Z Decays to b Quark Pairs

Z decays to b quark pairs are not exactly a unknown piece of physics. Since 1992 the LEP experiments have detected several millions of them, and more have come from the polarized beams of the SLC. The process is thus very well understood; the Z is one of the best known particles, and there can be no surprise in the thereabouts. At a proton-antiproton collider this particular process has never been seen before, though. The UA2 collaboration published in 1987 an analysis of jet data where they could spot the combined signal of W and Z decays to dijet pairs, but the decay of the Z to b quarks was not separated from the other hadronic decays.

A Z -> bb signal is interesting at the Tevatron because it mimics the topology of direct Higgs boson production, and its most probable decay (if the Higgs mass is lower than 130 GeV). Moreover, a large sample of these decays would allow a nice calibration tool for the top mass measurement.

To search for Z decays to b quark pairs, we start from a dataset collected by triggers requiring the presence of a central muon candidate with transverse momentum exceeding 7.5 GeV. This dataset provides lots of events containing b quark decays, and is advantageously free from any bias on jet energies. A sample with electrons would also suggest itself, but electrons are more difficult to identify than muons when they are embedded in a high energy jet, making the expected number of Z events in a clean electron sample half of that expected in our muon sample.

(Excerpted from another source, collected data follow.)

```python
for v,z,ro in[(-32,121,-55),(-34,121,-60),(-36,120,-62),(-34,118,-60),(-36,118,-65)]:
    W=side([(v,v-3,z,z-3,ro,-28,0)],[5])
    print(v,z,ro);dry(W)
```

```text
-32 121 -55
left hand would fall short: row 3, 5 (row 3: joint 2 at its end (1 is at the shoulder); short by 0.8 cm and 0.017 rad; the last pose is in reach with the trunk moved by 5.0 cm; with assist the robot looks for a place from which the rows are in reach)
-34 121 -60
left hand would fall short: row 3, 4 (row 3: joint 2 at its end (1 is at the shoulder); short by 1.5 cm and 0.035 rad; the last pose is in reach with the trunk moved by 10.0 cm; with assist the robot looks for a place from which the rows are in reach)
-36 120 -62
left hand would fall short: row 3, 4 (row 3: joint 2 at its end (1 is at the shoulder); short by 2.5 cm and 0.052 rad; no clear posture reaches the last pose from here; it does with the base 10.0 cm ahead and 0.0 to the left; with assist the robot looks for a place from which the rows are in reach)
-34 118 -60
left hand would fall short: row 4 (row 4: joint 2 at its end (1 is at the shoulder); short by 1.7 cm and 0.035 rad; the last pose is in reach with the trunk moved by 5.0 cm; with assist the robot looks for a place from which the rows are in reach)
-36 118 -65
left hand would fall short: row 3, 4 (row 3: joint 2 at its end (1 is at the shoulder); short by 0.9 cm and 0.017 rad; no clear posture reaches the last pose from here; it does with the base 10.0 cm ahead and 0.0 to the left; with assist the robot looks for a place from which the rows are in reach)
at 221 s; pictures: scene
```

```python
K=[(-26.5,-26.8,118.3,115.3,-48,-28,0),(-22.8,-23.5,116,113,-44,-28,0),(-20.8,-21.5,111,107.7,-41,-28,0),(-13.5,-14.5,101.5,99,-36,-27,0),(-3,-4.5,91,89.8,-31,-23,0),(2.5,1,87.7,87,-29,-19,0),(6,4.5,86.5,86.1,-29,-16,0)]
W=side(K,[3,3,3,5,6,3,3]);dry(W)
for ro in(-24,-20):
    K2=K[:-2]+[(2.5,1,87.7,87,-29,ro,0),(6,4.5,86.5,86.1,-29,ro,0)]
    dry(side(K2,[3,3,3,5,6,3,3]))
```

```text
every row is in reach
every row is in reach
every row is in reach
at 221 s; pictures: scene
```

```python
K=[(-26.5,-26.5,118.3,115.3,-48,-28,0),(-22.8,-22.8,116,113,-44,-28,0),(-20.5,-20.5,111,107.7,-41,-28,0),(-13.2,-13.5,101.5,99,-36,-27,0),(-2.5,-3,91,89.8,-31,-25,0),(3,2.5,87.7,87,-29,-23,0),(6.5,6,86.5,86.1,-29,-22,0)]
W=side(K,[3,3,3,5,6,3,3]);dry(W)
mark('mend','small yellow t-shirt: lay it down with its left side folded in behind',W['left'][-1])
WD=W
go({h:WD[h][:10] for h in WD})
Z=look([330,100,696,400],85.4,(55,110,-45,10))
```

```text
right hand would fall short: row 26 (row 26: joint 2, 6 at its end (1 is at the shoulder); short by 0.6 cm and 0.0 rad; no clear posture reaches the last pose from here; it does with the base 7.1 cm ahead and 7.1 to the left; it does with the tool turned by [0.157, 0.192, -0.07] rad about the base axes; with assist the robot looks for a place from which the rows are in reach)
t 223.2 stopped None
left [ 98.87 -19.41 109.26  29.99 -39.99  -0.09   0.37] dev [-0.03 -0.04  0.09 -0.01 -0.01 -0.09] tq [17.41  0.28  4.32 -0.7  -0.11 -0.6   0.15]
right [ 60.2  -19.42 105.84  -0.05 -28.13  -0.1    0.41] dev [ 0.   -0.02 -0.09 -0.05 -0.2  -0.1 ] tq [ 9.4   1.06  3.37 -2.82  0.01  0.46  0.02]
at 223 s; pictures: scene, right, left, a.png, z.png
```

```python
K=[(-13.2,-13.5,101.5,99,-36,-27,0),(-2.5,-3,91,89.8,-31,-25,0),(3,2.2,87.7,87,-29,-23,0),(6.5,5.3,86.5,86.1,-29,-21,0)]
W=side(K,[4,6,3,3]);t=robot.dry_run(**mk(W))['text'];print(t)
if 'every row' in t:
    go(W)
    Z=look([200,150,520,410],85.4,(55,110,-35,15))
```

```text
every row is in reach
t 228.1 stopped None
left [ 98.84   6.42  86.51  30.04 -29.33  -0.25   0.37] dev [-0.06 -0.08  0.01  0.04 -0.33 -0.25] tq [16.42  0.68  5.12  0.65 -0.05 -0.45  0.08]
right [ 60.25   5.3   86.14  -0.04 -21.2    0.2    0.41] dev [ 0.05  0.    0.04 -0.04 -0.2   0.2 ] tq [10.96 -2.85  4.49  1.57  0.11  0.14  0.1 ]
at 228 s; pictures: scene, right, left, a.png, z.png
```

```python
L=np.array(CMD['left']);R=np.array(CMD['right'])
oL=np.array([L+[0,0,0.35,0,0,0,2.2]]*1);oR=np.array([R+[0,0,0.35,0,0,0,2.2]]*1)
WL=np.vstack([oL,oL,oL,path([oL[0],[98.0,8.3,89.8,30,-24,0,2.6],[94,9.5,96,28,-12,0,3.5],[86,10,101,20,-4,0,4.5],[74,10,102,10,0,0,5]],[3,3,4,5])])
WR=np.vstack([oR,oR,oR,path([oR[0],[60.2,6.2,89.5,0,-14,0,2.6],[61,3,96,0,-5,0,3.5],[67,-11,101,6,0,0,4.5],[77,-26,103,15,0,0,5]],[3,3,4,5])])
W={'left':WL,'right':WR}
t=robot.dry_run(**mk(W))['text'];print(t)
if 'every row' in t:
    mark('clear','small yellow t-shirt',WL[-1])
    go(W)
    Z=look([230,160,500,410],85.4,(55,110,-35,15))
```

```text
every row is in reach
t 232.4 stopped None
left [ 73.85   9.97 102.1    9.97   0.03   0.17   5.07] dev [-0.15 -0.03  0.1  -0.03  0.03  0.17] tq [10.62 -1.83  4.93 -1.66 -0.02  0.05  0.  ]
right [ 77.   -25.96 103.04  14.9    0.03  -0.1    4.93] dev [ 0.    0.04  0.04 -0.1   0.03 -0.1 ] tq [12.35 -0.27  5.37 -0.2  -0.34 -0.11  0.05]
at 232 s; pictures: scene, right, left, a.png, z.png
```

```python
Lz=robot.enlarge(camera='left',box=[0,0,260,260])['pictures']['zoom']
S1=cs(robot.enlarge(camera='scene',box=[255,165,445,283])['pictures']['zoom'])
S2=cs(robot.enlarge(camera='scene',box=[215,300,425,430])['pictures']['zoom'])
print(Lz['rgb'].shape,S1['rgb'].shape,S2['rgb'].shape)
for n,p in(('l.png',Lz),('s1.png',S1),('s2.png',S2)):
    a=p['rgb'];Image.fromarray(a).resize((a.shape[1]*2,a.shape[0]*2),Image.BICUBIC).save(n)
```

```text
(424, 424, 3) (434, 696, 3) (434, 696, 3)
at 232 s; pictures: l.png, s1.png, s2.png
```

After requiring the presence of two secondary vertices from $b$ decay in the two leading jets (hereafter "SVX tags"), we apply tight kinematic requirements on two variables that discriminate the electroweak production from QCD backgrounds on the basis of the amount and topology of the radiation surrounding the two leading jets, as can be seen here.

We have devised some improved jet momentum corrections, to be used on top of the standard jet corrections in use at CDF, to be used on the very particular events featuring a bb final state with a semileptonic decay to a energetic muon. These jet momentum corrections, hereafter named MT corrections, use the muon momentum, the jet charged fractions and the missing transverse energy of the event to improve the jet momentum resolution. They improve the relative mass resolution for a Z signal in PYTHIA and HERWIG Monte Carlo datasets by about 50%.

We apply our MT corrections and perform a counting experiment using a very precise and reliable data-driven background prediction. We find an excess of 70+-20 events around the Z mass (check it on this table); the excess has a nice gaussian shape in the mass distribution, as can be seen in this nice plot.

As a check that the MT corrections perform as expected, we can see what happens to the bump-like excess if we do not make use of them: the bump has indeed a lower average mass this time, and a larged width, as the MC predicts: check it in this plot.

To select the data the cuts on the kinematic variables have been optimized to give the best expected signal significance of an excess due to Z decay, as shown here and here . The binning of the mass distribution is also optimized to get a significant excess in a single bin, as shown in this plot.

The excess of events behaves as expected also when studied as a function of the two kinematic variables used to select them, as shown here and here. The significance of the excess, evaluated as the number of standard deviations corresponding to the probability that the observed excess was due to a upward background fluctuation, amounts to 3.23 sigma. This result is obtained taking into account a 4% systematic uncertainty on the background prediction: it has been estimated in many ways, one of which is to predict events with only one SVX tag (that do not contain a significant fraction of Z signal) using events with no SVX tags. The agreement of observed and predicted mass spectra, shown here, is impressive.

A unbinned likelihood technique is then used to fit the dijet mass spectrum to the sum of a background shape (obtained from data failing the 2 SVX tags requirement) and a free gaussian shape, as shown here. The results for both peak mass and width are in very good agreement with expectations for the Z signal, and the fitted signal turns out to be 91 +- 30 (stat.) +- 19 (syst.) events.